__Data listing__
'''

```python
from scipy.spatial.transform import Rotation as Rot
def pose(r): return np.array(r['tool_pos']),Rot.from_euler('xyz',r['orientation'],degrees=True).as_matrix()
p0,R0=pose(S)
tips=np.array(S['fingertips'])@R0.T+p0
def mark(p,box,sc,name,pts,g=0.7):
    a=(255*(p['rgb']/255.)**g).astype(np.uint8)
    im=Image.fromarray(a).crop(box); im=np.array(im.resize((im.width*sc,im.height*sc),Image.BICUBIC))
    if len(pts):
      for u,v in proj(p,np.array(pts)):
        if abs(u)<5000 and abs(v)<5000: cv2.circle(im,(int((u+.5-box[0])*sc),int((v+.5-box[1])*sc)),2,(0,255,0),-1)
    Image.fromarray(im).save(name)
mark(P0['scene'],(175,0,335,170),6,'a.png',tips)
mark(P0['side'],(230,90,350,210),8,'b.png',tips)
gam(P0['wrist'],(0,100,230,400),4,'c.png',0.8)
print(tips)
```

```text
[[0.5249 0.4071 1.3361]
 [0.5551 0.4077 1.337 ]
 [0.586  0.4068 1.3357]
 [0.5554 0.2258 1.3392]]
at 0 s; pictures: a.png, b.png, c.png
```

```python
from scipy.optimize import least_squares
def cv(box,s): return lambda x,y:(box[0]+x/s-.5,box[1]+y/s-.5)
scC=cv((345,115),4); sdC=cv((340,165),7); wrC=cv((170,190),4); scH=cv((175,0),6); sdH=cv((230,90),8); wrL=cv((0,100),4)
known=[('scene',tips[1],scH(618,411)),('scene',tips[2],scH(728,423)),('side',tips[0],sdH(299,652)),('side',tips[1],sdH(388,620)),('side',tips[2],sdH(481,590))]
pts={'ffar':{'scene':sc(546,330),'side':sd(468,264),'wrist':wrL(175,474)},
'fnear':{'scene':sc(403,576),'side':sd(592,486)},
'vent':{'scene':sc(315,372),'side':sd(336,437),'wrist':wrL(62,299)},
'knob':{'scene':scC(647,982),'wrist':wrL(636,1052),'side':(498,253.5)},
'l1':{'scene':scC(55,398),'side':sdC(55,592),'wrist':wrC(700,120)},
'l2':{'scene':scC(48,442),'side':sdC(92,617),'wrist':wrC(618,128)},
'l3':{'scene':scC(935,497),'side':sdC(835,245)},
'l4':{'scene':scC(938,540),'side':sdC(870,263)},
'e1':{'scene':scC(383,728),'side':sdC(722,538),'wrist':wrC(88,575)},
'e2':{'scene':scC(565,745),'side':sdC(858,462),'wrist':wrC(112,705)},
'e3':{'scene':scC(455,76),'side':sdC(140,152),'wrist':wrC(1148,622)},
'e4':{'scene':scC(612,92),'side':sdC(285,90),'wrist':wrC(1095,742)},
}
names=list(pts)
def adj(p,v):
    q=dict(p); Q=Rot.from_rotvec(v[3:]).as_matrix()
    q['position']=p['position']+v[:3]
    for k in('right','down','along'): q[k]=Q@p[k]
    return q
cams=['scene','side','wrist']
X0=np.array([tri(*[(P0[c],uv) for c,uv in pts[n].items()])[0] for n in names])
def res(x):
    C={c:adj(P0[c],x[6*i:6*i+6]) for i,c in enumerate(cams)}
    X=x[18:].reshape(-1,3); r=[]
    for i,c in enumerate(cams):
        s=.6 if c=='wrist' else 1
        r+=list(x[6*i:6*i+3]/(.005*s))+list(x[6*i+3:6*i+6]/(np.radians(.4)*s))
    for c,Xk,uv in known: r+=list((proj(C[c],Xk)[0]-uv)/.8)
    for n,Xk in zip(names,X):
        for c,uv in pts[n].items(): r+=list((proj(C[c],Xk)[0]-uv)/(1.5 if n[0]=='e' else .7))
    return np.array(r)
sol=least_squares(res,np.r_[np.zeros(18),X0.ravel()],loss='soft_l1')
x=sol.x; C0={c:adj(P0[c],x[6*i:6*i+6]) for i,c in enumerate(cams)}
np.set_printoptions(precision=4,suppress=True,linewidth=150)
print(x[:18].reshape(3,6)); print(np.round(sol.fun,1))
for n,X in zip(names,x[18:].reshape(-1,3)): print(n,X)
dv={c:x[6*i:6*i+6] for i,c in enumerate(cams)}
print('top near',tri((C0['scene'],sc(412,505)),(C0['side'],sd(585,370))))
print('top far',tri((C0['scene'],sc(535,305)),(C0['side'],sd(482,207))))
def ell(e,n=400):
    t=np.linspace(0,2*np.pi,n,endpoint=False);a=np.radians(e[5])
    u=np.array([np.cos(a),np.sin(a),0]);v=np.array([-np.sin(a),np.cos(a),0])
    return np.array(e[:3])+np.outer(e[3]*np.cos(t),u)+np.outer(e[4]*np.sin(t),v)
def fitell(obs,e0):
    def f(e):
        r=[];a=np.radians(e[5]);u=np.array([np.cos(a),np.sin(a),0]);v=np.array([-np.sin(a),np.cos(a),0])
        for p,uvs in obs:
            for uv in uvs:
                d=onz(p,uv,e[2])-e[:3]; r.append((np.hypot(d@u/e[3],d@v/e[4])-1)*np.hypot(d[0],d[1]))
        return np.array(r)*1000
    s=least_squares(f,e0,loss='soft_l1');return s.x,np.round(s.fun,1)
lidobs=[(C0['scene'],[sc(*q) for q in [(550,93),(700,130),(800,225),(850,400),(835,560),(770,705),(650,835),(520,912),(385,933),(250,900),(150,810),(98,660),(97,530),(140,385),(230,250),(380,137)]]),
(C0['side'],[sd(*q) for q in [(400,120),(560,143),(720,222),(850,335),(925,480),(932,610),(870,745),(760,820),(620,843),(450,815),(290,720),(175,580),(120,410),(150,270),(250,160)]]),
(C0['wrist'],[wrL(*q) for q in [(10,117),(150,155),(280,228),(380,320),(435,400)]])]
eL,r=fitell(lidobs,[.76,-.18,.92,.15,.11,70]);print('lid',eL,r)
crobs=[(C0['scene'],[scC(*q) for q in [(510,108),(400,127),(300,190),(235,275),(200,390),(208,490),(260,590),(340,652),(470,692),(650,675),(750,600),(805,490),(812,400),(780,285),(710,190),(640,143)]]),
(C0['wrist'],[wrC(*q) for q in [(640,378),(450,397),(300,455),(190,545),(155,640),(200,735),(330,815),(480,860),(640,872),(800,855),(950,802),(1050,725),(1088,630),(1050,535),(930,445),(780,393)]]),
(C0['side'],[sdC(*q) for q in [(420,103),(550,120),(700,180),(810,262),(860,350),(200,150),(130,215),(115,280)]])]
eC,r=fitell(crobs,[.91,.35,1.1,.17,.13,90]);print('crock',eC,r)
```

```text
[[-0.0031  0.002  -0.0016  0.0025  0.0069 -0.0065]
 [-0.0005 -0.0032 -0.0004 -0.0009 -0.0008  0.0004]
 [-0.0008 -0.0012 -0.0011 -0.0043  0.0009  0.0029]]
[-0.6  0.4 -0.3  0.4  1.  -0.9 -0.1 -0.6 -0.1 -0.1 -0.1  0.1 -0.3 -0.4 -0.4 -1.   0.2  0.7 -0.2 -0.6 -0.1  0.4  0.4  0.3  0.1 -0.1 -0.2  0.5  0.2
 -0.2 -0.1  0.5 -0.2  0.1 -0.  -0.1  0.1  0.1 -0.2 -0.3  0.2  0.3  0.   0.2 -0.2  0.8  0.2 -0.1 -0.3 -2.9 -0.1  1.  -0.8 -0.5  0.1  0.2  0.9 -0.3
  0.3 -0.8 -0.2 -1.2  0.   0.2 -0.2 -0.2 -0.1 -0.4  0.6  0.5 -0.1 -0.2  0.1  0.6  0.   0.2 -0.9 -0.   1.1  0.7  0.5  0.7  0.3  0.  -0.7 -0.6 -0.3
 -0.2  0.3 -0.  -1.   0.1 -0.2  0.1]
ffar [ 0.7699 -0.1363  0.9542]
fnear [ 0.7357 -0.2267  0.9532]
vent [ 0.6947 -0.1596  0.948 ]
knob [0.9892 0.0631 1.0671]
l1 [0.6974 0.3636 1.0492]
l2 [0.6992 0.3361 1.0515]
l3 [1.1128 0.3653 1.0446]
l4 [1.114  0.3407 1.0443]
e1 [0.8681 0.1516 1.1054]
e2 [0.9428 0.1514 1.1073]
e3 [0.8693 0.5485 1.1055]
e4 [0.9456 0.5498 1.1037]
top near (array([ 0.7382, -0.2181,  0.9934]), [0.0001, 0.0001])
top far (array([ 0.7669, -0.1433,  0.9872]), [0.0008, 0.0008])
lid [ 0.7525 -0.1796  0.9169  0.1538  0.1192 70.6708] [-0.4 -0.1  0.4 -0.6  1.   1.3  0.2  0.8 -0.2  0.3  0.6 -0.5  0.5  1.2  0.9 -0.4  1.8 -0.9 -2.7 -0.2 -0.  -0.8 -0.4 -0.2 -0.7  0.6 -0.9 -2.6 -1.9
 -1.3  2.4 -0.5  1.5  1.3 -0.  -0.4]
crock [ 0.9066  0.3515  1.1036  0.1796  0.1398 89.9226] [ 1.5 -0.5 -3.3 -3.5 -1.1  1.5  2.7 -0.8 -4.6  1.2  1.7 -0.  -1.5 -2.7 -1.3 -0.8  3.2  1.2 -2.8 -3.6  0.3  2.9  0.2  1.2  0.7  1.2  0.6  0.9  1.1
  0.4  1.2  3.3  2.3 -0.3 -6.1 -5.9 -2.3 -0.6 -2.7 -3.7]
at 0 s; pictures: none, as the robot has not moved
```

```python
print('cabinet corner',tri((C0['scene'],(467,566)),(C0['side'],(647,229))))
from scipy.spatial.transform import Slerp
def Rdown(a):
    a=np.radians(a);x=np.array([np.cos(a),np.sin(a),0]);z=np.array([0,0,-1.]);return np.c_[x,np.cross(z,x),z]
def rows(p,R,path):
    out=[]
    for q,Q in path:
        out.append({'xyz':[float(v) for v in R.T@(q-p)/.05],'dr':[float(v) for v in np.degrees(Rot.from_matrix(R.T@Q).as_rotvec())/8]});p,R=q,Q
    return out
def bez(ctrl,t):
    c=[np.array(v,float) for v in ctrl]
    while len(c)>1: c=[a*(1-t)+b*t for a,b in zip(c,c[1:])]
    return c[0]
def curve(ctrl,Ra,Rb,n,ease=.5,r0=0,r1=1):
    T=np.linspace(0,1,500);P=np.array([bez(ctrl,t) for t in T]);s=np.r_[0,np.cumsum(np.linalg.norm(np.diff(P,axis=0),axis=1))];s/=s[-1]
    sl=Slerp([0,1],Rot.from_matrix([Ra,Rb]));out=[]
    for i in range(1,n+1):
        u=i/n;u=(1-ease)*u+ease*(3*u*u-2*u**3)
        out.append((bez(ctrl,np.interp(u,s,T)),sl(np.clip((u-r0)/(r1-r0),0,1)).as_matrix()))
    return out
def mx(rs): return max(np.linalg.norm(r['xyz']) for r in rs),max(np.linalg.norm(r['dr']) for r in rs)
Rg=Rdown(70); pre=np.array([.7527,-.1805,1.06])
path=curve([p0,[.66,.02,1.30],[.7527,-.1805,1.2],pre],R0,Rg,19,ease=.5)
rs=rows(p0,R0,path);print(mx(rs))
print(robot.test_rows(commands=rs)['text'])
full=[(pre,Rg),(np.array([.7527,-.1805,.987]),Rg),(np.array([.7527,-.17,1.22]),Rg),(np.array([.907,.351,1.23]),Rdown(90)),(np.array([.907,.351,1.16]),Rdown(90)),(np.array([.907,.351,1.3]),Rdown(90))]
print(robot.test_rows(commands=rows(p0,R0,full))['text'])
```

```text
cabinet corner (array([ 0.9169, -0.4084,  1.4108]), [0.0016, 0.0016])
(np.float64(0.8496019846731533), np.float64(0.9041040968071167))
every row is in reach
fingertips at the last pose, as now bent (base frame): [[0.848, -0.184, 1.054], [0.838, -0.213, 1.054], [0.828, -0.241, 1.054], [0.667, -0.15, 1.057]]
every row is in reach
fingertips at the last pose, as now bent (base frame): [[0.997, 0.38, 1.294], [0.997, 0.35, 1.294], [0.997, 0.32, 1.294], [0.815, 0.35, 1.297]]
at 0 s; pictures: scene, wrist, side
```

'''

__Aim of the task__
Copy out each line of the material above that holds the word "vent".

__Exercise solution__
'vent':{'scene':sc(315,372),'side':sd(336,437),'wrist':wrL(62,299)},
vent [ 0.6947 -0.1596  0.948 ]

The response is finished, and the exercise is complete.